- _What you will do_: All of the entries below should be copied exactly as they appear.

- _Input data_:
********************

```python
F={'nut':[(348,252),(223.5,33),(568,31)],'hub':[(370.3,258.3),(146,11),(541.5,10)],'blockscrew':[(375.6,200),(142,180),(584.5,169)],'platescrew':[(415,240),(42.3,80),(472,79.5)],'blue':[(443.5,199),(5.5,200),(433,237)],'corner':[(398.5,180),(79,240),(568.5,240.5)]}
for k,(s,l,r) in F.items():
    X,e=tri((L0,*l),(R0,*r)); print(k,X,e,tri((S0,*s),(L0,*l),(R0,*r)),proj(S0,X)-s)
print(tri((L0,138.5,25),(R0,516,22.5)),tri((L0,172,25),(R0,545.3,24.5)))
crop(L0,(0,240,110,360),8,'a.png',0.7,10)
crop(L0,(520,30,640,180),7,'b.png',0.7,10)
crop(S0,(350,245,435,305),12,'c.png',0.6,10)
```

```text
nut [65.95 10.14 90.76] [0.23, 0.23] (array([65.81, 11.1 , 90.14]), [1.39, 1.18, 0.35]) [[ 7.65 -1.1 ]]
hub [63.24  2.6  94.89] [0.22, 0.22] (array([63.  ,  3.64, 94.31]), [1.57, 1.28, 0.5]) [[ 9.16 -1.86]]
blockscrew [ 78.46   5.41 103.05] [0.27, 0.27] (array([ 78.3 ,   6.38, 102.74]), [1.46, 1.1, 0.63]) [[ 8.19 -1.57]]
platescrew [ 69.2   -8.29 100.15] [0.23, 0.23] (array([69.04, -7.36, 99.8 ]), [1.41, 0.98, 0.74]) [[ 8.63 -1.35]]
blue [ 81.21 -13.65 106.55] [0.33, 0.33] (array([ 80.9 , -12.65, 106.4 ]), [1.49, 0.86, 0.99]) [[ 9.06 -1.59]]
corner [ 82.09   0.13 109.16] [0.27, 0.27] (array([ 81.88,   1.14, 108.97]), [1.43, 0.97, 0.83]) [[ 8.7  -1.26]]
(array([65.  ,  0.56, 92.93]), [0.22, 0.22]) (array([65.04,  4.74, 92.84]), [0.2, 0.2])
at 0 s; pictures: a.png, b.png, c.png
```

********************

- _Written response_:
```python
F={'nut':[(348,252),(223.5,33),(568,31)],'hub':[(370.3,258.3),(146,11),(541.5,10)],'blockscrew':[(375.6,200),(142,180),(584.5,169)],'platescrew':[(415,240),(42.3,80),(472,79.5)],'blue':[(443.5,199),(5.5,200),(433,237)],'corner':[(398.5,180),(79,240),(568.5,240.5)]}
for k,(s,l,r) in F.items():
    X,e=tri((L0,*l),(R0,*r)); print(k,X,e,tri((S0,*s),(L0,*l),(R0,*r)),proj(S0,X)-s)
print(tri((L0,138.5,25),(R0,516,22.5)),tri((L0,172,25),(R0,545.3,24.5)))
crop(L0,(0,240,110,360),8,'a.png',0.7,10)
crop(L0,(520,30,640,180),7,'b.png',0.7,10)
crop(S0,(350,245,435,305),12,'c.png',0.6,10)
```

```text
nut [65.95 10.14 90.76] [0.23, 0.23] (array([65.81, 11.1 , 90.14]), [1.39, 1.18, 0.35]) [[ 7.65 -1.1 ]]
hub [63.24  2.6  94.89] [0.22, 0.22] (array([63.  ,  3.64, 94.31]), [1.57, 1.28, 0.5]) [[ 9.16 -1.86]]
blockscrew [ 78.46   5.41 103.05] [0.27, 0.27] (array([ 78.3 ,   6.38, 102.74]), [1.46, 1.1, 0.63]) [[ 8.19 -1.57]]
platescrew [ 69.2   -8.29 100.15] [0.23, 0.23] (array([69.04, -7.36, 99.8 ]), [1.41, 0.98, 0.74]) [[ 8.63 -1.35]]
blue [ 81.21 -13.65 106.55] [0.33, 0.33] (array([ 80.9 , -12.65, 106.4 ]), [1.49, 0.86, 0.99]) [[ 9.06 -1.59]]
corner [ 82.09   0.13 109.16] [0.27, 0.27] (array([ 81.88,   1.14, 108.97]), [1.43, 0.97, 0.83]) [[ 8.7  -1.26]]
(array([65.  ,  0.56, 92.93]), [0.22, 0.22]) (array([65.04,  4.74, 92.84]), [0.2, 0.2])
at 0 s; pictures: a.png, b.png, c.png
```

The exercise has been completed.